Slight Shift In Insolvencies and Bad Loan Debts May 8th, 2012
Although many individuals across the UK are still facing financial difficulty with their personal loans, credit cards and other debts, there was a slight drop in the number of people entering into an insolvency agreement over the course of the first three months of this year.
The news comes from the credit reference agency Experian, who say that their latest figures show that there were 4.7 per cent fewer insolvencies through bad loan debts in the UK during the first three months of the year, compared with the same period twelve months earlier.
The best improvement in the figures was amongst young professional people and those who have bought a house recently. However, there was an increase in bad loan debs and insolvencies amongst wealthier individual and retired people with a reasonable pension income, where bad loan debs and insolvencies increased by 25 per cent, compared with the same period last year, although these groups only accounted for 2.70 per cent and 3.35 per cent respectively of bad loan debts overall.
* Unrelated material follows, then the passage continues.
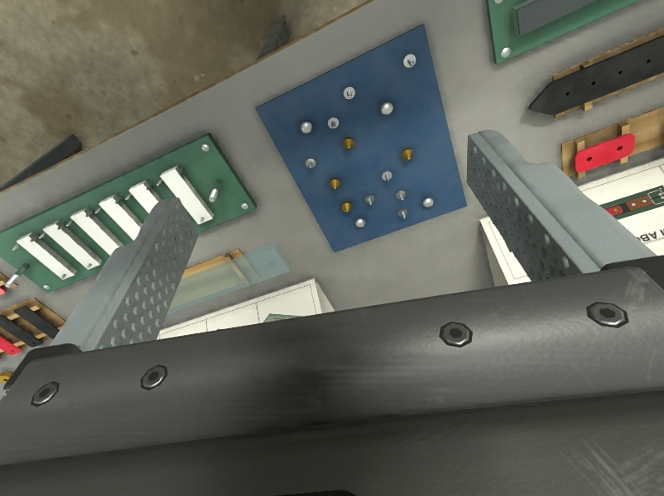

The largest group for insolvencies and bad loan debts is still those individuals who are dependent on state benefits, with many ex council house tenants who previously took a loan out to buy their council house, now facing insolvency proceedings through their bad loan debts.
This sector accounts for around 9.26 per cent of the overall population, however insolvencies and bad loan debts in the same sector account for 14.6 per cent of the national total and has seen an increase of 23 per cent this year, above the same time twelve months ago.
Simon Waller of Experian said “By using data and analytics to identify the specific needs and characteristics of customers, lenders can better identify those that are genuinely struggling with their household bills and loan and credit commitments so they can treat them sensitively and according to their individual circumstances.”